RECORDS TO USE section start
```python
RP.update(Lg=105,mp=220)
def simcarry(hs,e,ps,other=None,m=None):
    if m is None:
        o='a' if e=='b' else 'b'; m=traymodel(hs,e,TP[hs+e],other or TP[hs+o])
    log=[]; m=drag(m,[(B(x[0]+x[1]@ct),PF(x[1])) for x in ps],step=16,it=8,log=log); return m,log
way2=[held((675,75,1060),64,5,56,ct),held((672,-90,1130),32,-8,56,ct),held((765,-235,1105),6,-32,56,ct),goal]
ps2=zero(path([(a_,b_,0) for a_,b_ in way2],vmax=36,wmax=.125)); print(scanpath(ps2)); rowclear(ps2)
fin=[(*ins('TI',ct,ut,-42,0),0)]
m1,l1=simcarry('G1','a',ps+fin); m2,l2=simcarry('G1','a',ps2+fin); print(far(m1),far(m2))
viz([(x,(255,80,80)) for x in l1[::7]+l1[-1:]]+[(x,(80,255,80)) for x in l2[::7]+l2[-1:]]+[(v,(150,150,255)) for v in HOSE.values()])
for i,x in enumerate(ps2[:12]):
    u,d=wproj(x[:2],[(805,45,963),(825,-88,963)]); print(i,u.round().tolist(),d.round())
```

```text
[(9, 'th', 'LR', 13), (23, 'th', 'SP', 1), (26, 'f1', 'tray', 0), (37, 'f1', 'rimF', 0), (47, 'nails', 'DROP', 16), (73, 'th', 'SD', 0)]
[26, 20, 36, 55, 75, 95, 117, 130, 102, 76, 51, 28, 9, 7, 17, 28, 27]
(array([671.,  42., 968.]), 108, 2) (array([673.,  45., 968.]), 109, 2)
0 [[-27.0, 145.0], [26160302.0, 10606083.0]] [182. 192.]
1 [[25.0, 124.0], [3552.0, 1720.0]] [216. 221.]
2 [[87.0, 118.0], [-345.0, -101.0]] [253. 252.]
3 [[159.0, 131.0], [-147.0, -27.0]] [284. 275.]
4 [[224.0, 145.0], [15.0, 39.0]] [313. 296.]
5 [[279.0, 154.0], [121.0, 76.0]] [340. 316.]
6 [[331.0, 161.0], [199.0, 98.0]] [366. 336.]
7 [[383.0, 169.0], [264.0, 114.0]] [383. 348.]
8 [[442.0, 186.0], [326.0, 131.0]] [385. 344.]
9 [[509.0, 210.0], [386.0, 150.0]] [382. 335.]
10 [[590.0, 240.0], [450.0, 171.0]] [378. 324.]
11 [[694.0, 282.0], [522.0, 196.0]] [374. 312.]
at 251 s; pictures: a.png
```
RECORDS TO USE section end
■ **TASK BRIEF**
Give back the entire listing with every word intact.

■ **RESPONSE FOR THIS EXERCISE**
```python
RP.update(Lg=105,mp=220)
def simcarry(hs,e,ps,other=None,m=None):
    if m is None:
        o='a' if e=='b' else 'b'; m=traymodel(hs,e,TP[hs+e],other or TP[hs+o])
    log=[]; m=drag(m,[(B(x[0]+x[1]@ct),PF(x[1])) for x in ps],step=16,it=8,log=log); return m,log
way2=[held((675,75,1060),64,5,56,ct),held((672,-90,1130),32,-8,56,ct),held((765,-235,1105),6,-32,56,ct),goal]
ps2=zero(path([(a_,b_,0) for a_,b_ in way2],vmax=36,wmax=.125)); print(scanpath(ps2)); rowclear(ps2)
fin=[(*ins('TI',ct,ut,-42,0),0)]
m1,l1=simcarry('G1','a',ps+fin); m2,l2=simcarry('G1','a',ps2+fin); print(far(m1),far(m2))
viz([(x,(255,80,80)) for x in l1[::7]+l1[-1:]]+[(x,(80,255,80)) for x in l2[::7]+l2[-1:]]+[(v,(150,150,255)) for v in HOSE.values()])
for i,x in enumerate(ps2[:12]):
    u,d=wproj(x[:2],[(805,45,963),(825,-88,963)]); print(i,u.round().tolist(),d.round())
```

```text
[(9, 'th', 'LR', 13), (23, 'th', 'SP', 1), (26, 'f1', 'tray', 0), (37, 'f1', 'rimF', 0), (47, 'nails', 'DROP', 16), (73, 'th', 'SD', 0)]
[26, 20, 36, 55, 75, 95, 117, 130, 102, 76, 51, 28, 9, 7, 17, 28, 27]
(array([671.,  42., 968.]), 108, 2) (array([673.,  45., 968.]), 109, 2)
0 [[-27.0, 145.0], [26160302.0, 10606083.0]] [182. 192.]
1 [[25.0, 124.0], [3552.0, 1720.0]] [216. 221.]
2 [[87.0, 118.0], [-345.0, -101.0]] [253. 252.]
3 [[159.0, 131.0], [-147.0, -27.0]] [284. 275.]
4 [[224.0, 145.0], [15.0, 39.0]] [313. 296.]
5 [[279.0, 154.0], [121.0, 76.0]] [340. 316.]
6 [[331.0, 161.0], [199.0, 98.0]] [366. 336.]
7 [[383.0, 169.0], [264.0, 114.0]] [383. 348.]
8 [[442.0, 186.0], [326.0, 131.0]] [385. 344.]
9 [[509.0, 210.0], [386.0, 150.0]] [382. 335.]
10 [[590.0, 240.0], [450.0, 171.0]] [378. 324.]
11 [[694.0, 282.0], [522.0, 196.0]] [374. 312.]
at 251 s; pictures: a.png
```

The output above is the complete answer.